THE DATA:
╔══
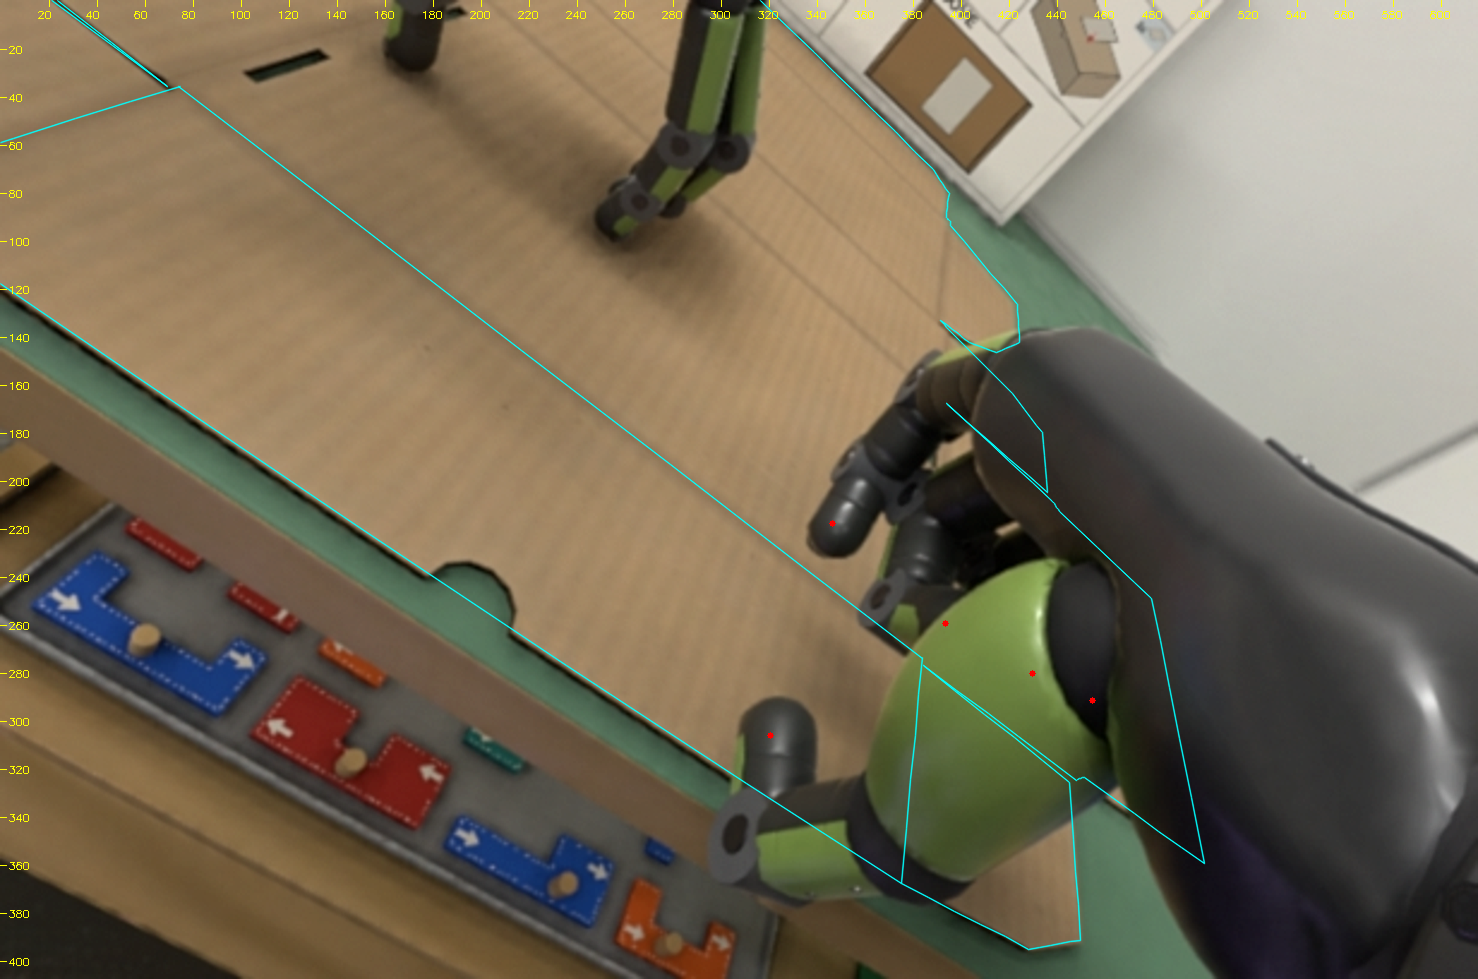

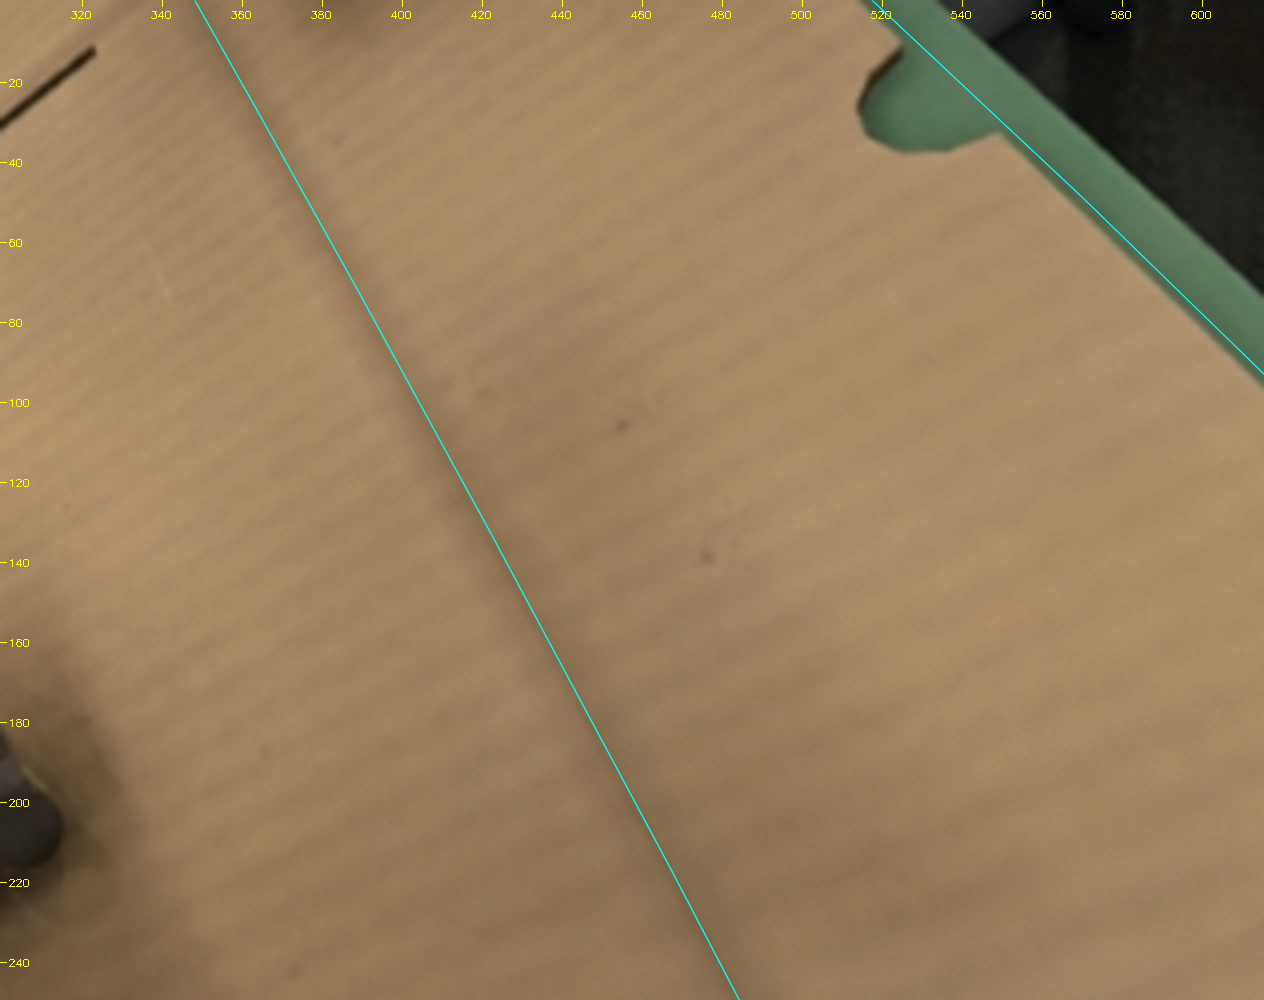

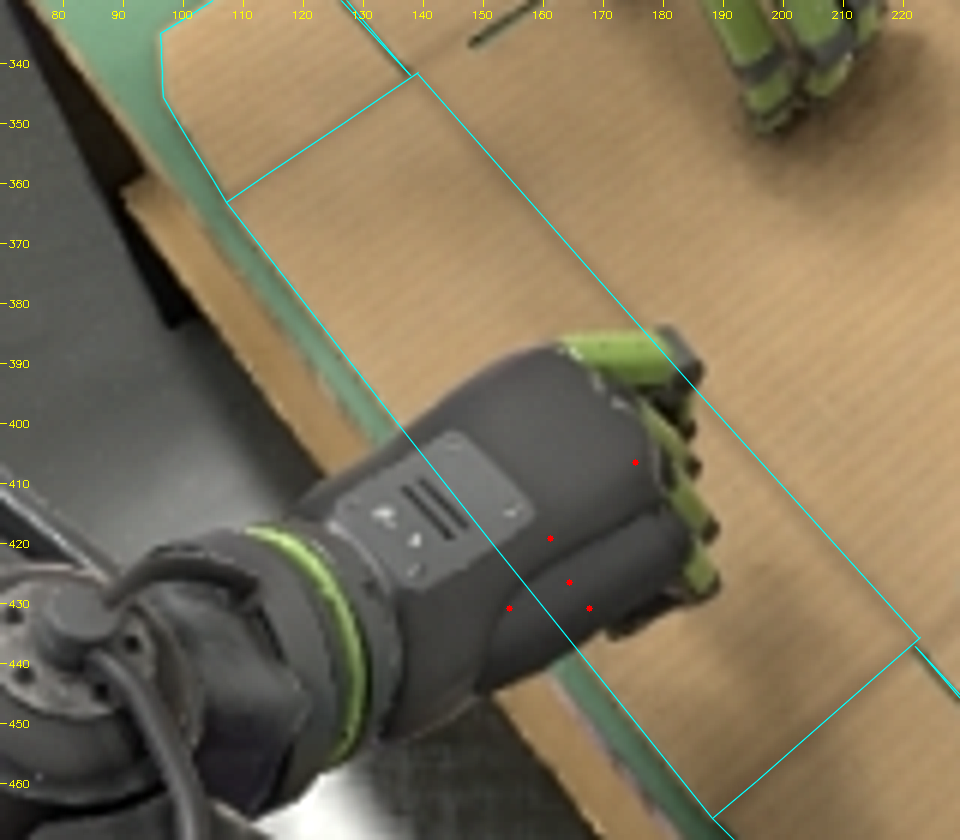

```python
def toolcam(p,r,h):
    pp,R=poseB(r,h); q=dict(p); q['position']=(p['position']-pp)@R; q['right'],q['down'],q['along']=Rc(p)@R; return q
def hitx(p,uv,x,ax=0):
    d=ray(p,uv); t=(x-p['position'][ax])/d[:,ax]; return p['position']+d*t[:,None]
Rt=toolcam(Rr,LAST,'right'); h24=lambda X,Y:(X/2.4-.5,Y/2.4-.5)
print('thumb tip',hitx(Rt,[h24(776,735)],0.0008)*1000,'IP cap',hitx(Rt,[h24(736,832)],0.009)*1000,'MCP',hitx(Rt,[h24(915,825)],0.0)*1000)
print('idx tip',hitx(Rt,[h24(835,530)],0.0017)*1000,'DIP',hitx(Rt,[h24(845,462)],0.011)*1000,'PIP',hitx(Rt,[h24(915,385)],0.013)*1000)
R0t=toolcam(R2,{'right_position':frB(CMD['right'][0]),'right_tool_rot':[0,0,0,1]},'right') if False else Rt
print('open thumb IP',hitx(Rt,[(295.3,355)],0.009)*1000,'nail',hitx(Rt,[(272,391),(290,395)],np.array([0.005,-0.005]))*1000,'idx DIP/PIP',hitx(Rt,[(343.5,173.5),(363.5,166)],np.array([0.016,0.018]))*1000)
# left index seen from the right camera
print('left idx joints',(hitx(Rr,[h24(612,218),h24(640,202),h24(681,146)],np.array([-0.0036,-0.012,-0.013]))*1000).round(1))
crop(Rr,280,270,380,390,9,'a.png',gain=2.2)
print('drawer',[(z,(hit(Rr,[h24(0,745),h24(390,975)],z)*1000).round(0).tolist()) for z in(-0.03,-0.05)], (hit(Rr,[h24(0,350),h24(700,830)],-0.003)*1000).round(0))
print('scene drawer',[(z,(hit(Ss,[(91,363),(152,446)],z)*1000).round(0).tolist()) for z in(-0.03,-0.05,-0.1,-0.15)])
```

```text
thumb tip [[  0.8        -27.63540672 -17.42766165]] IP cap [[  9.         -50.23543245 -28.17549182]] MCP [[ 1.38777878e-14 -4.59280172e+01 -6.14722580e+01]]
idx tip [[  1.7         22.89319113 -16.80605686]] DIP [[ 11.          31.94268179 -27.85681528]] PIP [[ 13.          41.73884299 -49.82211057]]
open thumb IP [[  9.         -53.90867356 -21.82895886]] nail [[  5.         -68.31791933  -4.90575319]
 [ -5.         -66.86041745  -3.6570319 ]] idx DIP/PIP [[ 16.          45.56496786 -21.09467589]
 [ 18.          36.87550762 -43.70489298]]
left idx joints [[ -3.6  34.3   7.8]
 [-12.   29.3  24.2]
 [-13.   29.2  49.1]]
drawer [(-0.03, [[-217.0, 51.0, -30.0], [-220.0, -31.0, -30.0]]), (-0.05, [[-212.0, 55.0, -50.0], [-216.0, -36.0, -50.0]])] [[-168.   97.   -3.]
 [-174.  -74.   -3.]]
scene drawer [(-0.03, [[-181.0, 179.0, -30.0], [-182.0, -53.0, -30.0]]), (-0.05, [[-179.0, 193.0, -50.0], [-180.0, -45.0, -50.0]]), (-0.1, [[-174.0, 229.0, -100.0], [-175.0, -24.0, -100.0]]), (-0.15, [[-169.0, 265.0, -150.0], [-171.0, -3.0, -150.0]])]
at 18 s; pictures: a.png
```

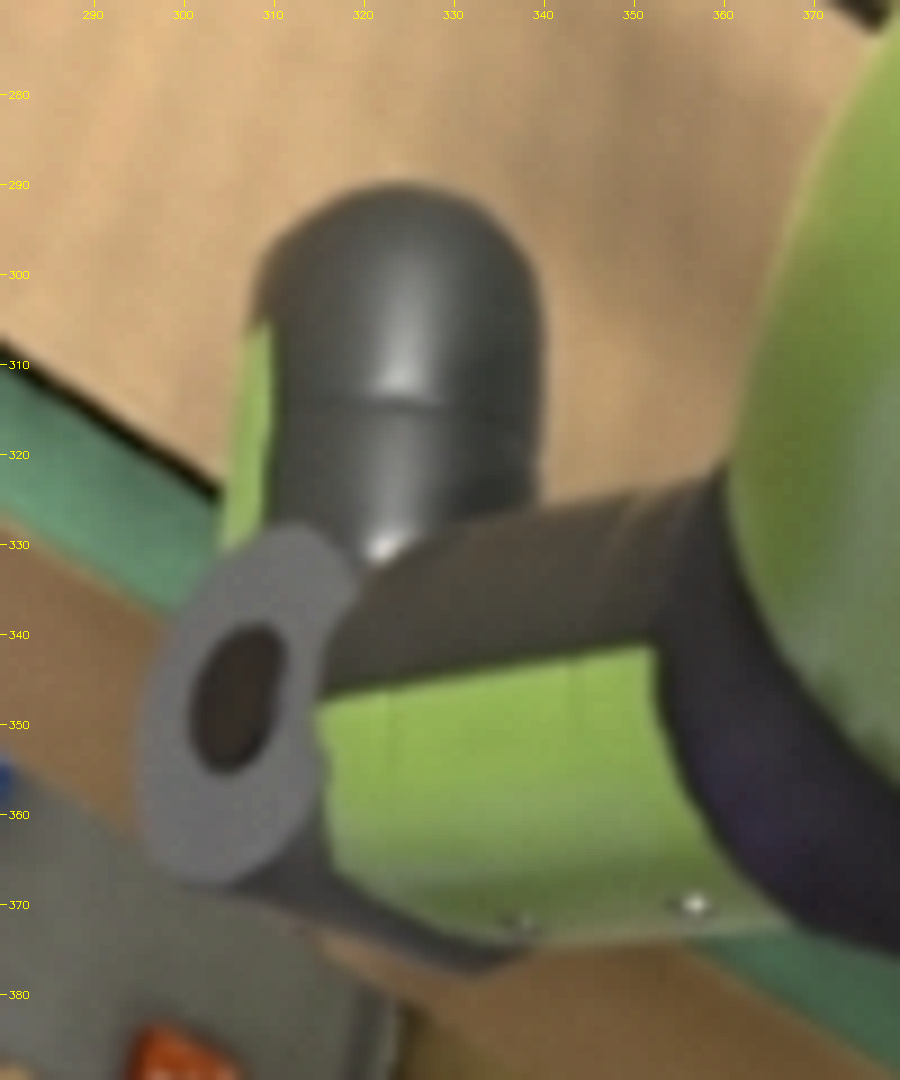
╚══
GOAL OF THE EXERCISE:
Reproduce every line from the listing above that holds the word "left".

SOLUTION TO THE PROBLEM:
# left index seen from the right camera
print('left idx joints',(hitx(Rr,[h24(612,218),h24(640,202),h24(681,146)],np.array([-0.0036,-0.012,-0.013]))*1000).round(1))
left idx joints [[ -3.6  34.3   7.8]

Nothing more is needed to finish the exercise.